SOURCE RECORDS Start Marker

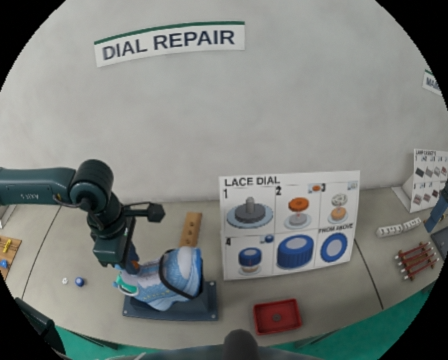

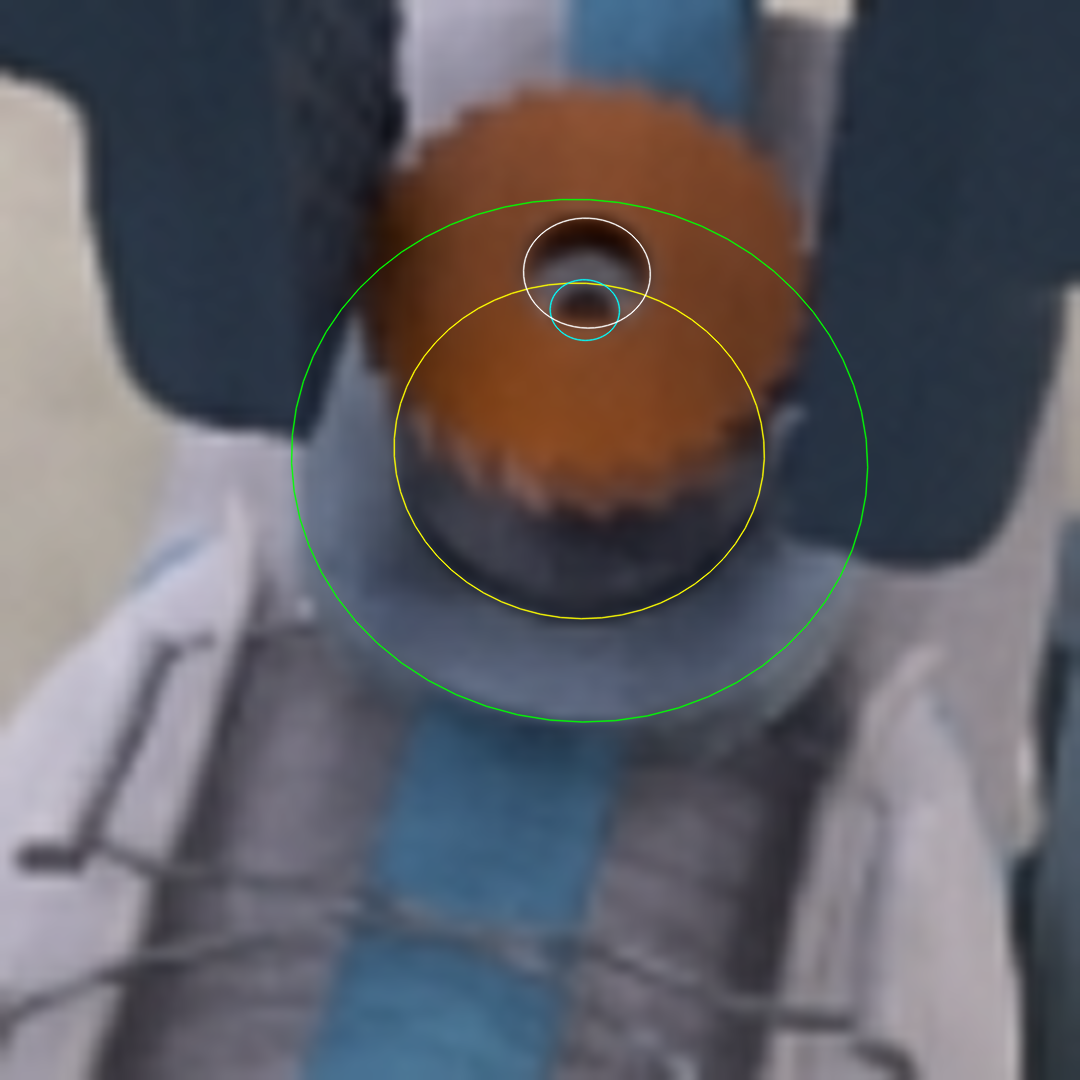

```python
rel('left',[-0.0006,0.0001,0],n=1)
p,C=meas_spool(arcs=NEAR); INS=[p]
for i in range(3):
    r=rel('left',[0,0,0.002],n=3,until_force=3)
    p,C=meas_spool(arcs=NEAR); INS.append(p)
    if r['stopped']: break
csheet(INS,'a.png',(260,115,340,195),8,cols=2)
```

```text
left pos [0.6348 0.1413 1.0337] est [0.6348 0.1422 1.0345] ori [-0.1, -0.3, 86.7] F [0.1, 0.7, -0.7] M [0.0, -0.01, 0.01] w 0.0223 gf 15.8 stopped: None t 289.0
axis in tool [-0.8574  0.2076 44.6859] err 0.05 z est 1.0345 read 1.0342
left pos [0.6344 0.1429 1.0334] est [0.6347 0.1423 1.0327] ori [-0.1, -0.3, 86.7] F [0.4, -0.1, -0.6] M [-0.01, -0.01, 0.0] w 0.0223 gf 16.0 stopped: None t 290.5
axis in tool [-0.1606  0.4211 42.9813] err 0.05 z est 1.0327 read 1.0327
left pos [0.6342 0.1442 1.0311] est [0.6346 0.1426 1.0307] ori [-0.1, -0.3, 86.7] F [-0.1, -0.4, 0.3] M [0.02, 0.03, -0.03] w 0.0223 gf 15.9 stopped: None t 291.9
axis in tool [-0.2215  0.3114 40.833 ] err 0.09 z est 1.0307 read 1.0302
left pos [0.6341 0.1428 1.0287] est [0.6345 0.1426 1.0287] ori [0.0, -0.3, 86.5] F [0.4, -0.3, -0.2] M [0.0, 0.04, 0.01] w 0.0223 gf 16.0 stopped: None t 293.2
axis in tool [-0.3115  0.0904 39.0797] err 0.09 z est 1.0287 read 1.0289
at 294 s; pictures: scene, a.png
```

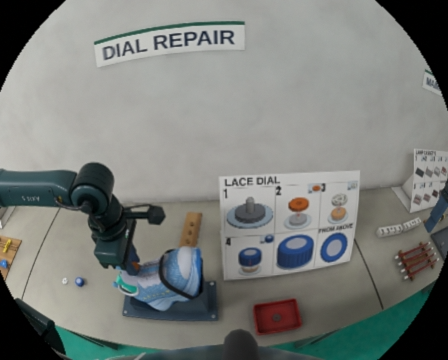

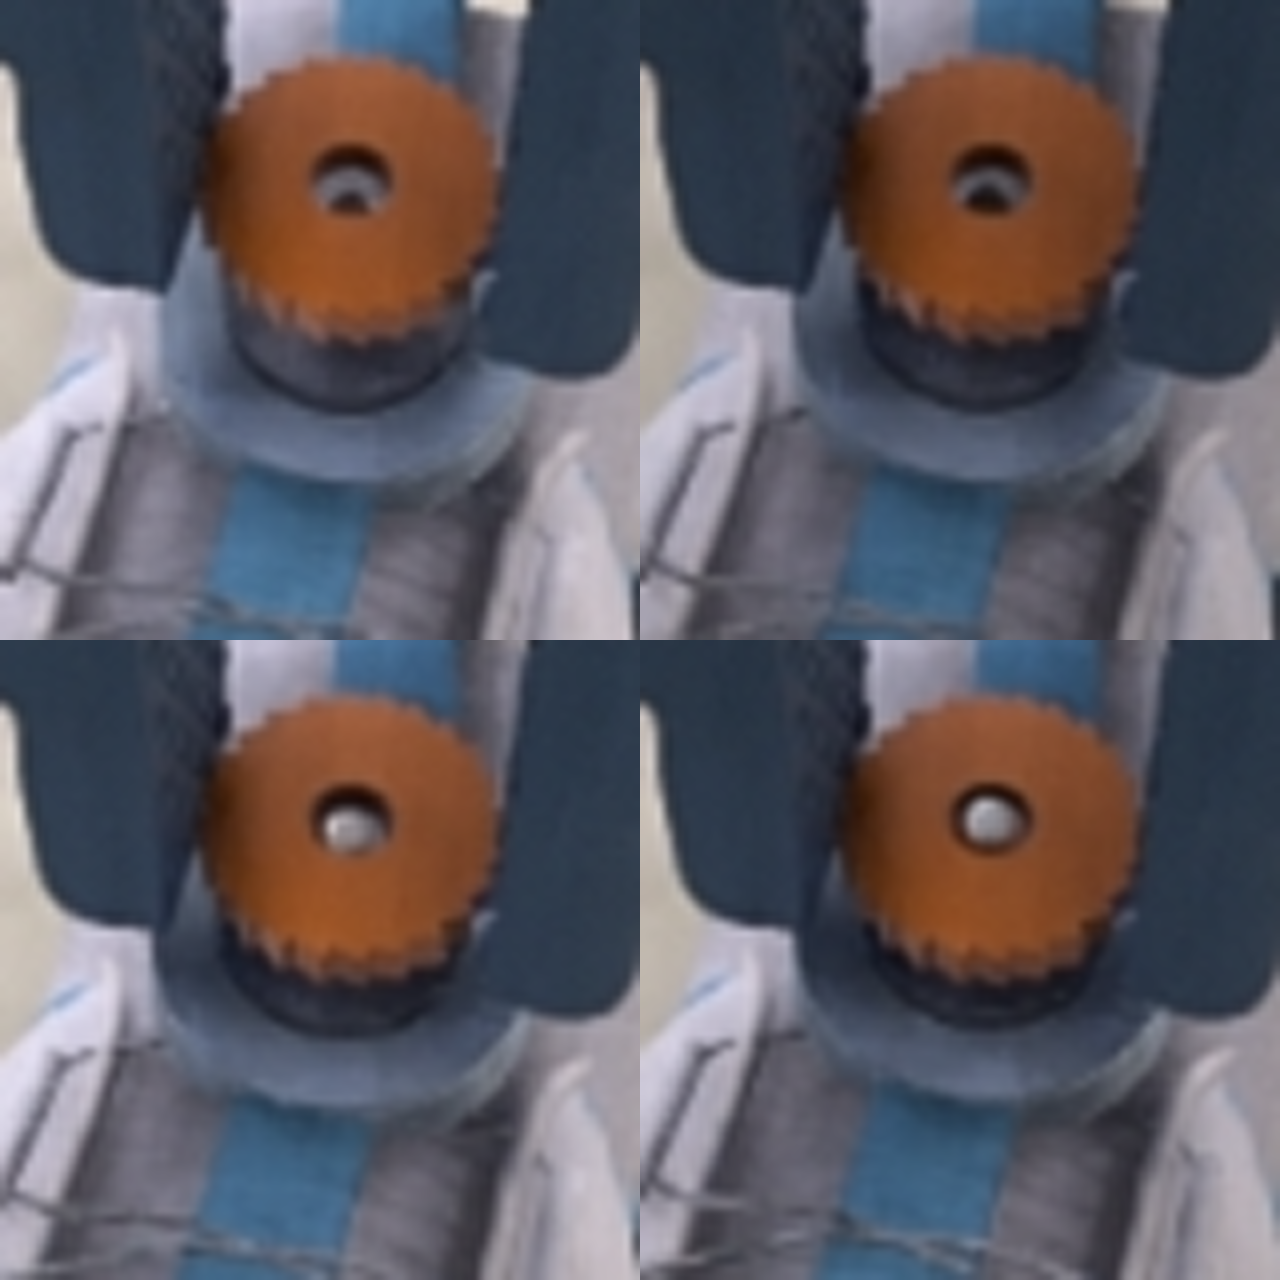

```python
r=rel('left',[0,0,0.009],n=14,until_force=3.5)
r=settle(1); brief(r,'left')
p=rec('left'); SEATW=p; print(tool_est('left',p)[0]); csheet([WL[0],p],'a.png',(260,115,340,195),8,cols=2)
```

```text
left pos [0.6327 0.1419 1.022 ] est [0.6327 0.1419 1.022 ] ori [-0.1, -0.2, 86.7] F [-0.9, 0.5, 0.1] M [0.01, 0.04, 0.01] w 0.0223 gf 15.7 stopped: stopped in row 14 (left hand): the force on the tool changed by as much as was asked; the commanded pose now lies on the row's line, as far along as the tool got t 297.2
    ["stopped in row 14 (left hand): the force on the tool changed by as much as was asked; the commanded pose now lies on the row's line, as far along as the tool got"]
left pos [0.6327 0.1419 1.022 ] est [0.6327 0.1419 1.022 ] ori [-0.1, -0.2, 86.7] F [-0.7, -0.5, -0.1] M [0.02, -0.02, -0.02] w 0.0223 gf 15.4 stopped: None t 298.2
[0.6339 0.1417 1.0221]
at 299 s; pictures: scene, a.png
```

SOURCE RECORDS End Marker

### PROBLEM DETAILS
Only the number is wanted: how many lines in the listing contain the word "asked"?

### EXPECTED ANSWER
2